The son of a district judge from Meseritz passed the Abitur at the Friedrich-Wilhelm-Gymnasium in Posen in 1854 and wanted to study law in Bonn. He passed the legal trainee examination in 1859 and the great state law examination in 1861. He was then used as a court assessor at the Poznan Court of Appeal. In 1864 he was appointed district judge in Samter and then transferred to Schroda . In 1871 he was promoted to district judge. In 1875 he came to the Berlin City Court as a city judge. With the Reich Justice Laws he traded as District Court Counselor at the District Court of Berlin I. He was appointed Chamber Court Counselor in 1881. In 1885 he came to the Prussian Ministry of Justice and was appointed to the Privy Councilor of Justice and Lecturing Council. At the same time he became a member of the Judicial Examination Commission. In 1889 he was appointed as a secret senior judicial councilor.
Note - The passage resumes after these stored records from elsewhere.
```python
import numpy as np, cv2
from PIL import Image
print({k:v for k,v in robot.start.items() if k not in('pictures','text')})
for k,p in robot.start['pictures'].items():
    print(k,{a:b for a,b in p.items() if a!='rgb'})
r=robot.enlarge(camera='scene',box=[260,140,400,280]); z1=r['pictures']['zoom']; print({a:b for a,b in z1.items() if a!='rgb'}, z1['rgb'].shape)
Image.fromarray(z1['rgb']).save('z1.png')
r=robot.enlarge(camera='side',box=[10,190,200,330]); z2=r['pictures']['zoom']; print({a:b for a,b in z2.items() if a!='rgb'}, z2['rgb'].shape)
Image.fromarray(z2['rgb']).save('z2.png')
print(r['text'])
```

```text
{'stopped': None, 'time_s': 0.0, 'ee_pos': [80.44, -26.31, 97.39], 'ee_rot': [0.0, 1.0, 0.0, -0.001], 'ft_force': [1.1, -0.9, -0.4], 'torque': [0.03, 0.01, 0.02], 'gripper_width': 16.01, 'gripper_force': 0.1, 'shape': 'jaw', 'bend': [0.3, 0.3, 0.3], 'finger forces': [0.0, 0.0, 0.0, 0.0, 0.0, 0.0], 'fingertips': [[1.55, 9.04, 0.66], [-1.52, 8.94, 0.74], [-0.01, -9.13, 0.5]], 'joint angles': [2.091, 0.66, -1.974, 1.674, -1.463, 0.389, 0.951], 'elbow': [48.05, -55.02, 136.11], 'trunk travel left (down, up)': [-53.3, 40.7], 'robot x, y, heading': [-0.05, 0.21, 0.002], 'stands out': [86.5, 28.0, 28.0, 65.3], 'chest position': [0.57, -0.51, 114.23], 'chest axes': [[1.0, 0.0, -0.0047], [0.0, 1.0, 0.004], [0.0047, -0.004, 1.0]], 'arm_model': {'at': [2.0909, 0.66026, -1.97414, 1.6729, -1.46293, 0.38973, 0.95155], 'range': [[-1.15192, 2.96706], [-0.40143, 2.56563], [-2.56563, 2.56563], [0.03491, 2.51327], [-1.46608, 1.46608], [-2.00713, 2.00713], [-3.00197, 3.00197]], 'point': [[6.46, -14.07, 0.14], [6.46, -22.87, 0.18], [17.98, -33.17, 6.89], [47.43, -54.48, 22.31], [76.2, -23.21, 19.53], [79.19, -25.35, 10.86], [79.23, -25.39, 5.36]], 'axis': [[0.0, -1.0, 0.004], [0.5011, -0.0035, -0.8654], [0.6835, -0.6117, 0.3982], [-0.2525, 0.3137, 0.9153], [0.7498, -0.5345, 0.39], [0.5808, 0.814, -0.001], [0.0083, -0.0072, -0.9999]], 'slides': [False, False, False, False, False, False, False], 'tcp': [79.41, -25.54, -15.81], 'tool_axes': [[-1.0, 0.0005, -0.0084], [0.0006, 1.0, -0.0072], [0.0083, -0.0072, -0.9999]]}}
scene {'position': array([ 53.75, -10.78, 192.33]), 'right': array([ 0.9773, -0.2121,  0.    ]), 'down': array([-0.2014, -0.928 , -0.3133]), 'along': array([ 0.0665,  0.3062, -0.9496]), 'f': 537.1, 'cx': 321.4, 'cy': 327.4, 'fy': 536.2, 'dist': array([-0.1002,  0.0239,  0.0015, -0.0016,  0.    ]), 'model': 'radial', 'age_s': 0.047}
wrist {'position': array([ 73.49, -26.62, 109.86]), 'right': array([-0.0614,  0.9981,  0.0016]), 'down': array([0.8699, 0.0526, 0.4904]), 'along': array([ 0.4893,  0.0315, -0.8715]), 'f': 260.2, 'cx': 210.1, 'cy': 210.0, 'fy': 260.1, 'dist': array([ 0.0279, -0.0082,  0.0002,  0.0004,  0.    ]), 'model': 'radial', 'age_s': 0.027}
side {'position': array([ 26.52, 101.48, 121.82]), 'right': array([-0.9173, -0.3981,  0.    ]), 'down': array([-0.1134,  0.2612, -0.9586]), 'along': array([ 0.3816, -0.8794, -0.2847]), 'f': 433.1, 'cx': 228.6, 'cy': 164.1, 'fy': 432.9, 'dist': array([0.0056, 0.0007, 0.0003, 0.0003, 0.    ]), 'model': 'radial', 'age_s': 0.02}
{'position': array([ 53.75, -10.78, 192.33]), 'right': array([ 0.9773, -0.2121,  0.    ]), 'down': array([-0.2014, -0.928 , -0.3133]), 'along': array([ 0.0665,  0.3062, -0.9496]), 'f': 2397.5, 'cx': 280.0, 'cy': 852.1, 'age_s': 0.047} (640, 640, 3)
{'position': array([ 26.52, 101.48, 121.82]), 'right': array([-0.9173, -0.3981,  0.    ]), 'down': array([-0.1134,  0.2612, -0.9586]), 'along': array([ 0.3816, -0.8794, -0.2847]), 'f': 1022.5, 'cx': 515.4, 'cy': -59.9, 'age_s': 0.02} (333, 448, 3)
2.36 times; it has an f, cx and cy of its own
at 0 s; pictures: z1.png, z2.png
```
In 1890 he managed to become a member of the 2nd BGB Commission and received the report on property law. After Hanauer's death in 1893 he became chairman of the commission and in 1894 was given the appropriate title Real Secret Higher Justice Councilor. After the work was completed in 1896, he was appointed President of the Marienwerder Higher Regional Court. He did not take the position because he was in charge of drafting the Prussian implementing laws for the BGB in the Prussian Ministry of Justice. In 1900 he remained permanently in the ministry when he was appointed Undersecretary of State. In 1902 he was awarded the title of Excellence. From 1903 to 1914 he was also president of the Disciplinary Court for non-judicial officials. On the occasion of his retirement on June 1, 1913, he was awarded diamonds for the Order of the Red Eagle with Oak Leaves . He was co-editor of Julius Albert Gruchot's “Contributions to the Explanation of German Law” and held honorary doctorates from the Universities of Halle and Königsberg.

His son Georg Küntzel (1870–1945) was a historian and rector in Frankfurt am Main.

literature

  • "Personnel changes in the Prussian judicial administration" , Deutsche Juristen-Zeitung, year 18 (1913), column 573
  • Werner Schubert : Materials on the history of the creation of the BGB: Einf., Biographies, materials. Berlin, New York 1978, p. 102f.

Individual evidence

  1. ^ About the speeches of Thucydides / Schulnachrichten, Posen 1854, p. 61.